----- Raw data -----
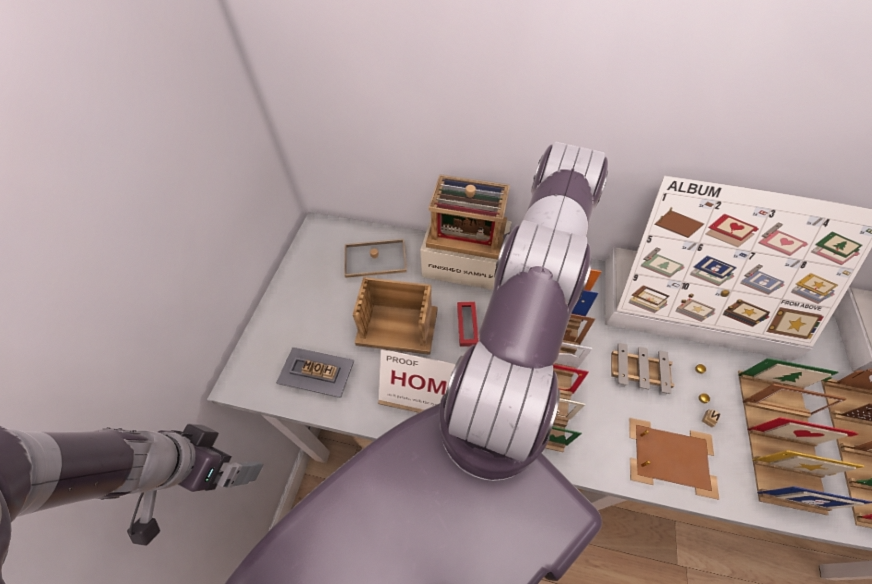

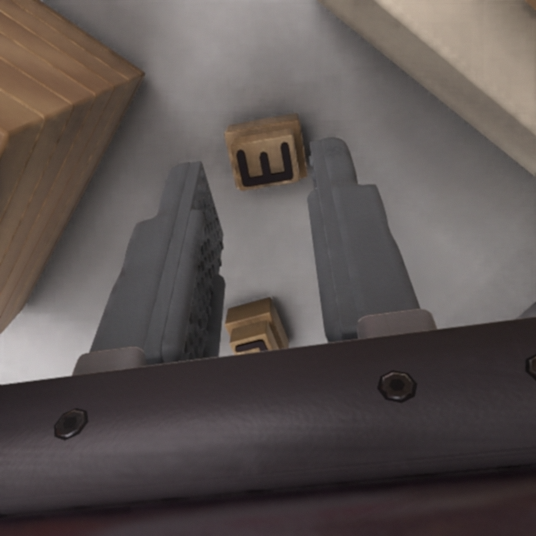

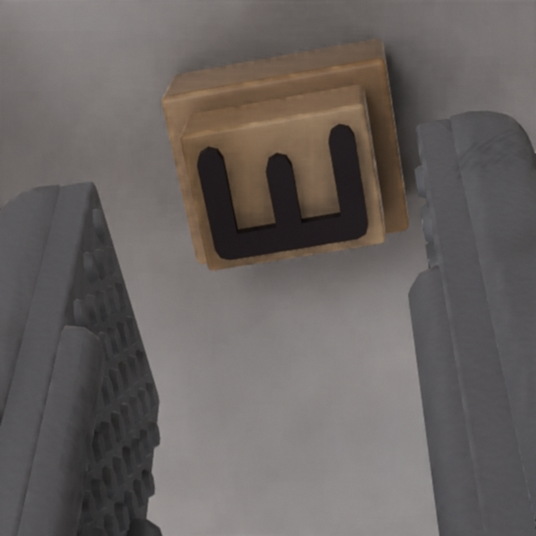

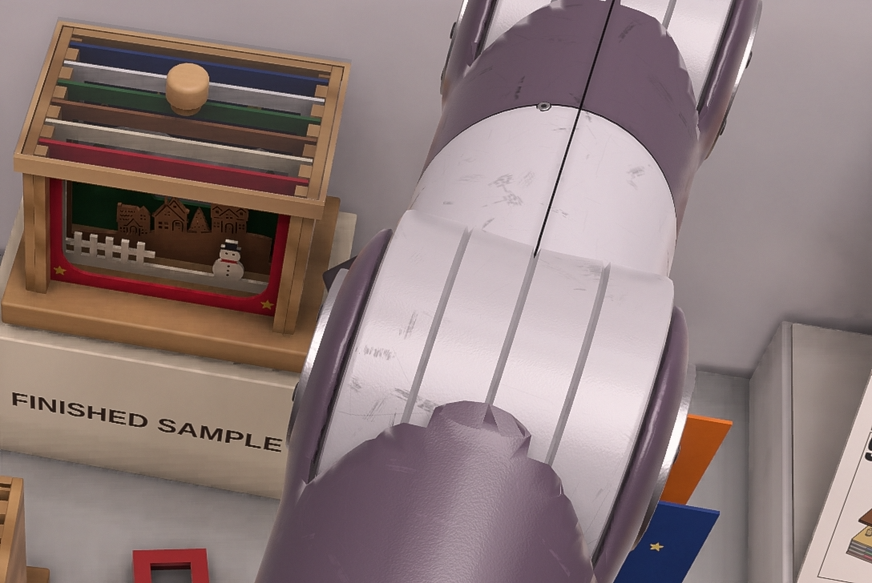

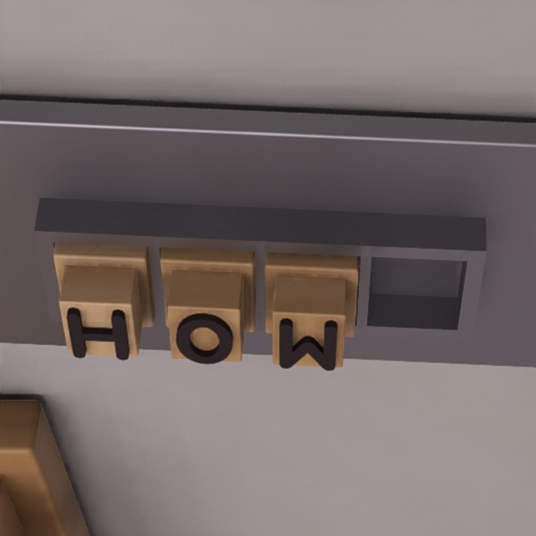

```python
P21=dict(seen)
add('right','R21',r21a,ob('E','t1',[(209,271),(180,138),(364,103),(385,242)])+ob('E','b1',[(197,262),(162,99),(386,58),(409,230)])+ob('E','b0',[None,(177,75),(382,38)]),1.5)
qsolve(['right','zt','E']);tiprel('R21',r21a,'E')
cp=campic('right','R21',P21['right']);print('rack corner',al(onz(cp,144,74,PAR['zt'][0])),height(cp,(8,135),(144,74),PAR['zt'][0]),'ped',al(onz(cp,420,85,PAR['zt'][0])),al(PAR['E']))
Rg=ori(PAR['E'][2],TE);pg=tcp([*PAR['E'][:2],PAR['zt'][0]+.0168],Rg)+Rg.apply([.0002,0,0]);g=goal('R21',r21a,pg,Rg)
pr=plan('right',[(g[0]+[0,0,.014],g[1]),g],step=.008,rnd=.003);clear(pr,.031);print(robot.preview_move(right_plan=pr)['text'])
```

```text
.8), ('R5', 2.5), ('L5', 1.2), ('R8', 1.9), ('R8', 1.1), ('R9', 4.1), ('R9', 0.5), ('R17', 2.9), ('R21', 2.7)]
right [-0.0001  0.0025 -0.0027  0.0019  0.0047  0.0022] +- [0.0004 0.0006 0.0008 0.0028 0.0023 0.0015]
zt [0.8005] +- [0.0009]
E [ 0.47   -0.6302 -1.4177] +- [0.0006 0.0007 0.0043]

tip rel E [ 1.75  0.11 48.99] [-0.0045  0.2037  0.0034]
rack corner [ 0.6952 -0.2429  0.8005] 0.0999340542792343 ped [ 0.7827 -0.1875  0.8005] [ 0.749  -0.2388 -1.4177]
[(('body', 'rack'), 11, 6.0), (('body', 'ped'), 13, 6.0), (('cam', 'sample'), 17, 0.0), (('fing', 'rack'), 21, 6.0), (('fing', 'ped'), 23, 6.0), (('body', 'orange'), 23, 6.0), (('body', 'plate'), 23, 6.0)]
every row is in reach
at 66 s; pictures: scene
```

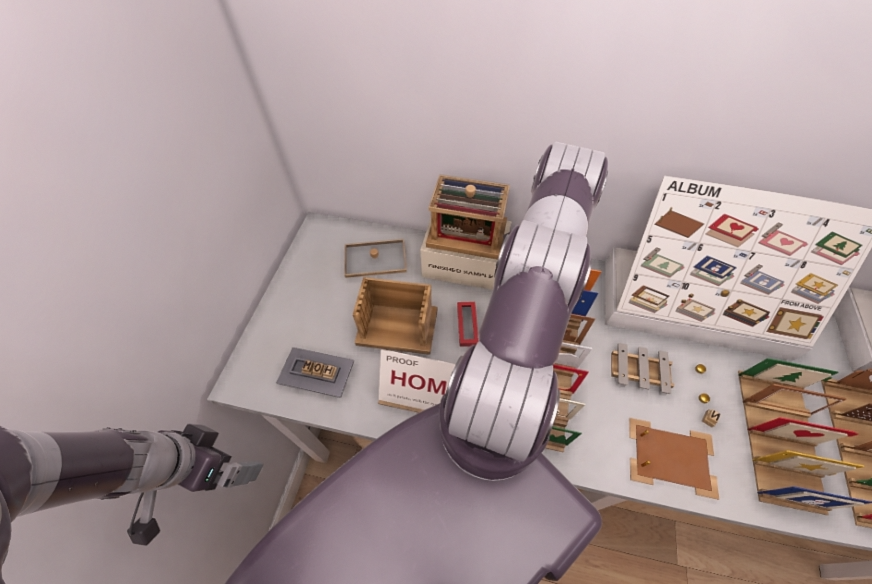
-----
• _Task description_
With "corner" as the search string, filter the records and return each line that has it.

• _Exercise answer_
cp=campic('right','R21',P21['right']);print('rack corner',al(onz(cp,144,74,PAR['zt'][0])),height(cp,(8,135),(144,74),PAR['zt'][0]),'ped',al(onz(cp,420,85,PAR['zt'][0])),al(PAR['E']))
rack corner [ 0.6952 -0.2429  0.8005] 0.0999340542792343 ped [ 0.7827 -0.1875  0.8005] [ 0.749  -0.2388 -1.4177]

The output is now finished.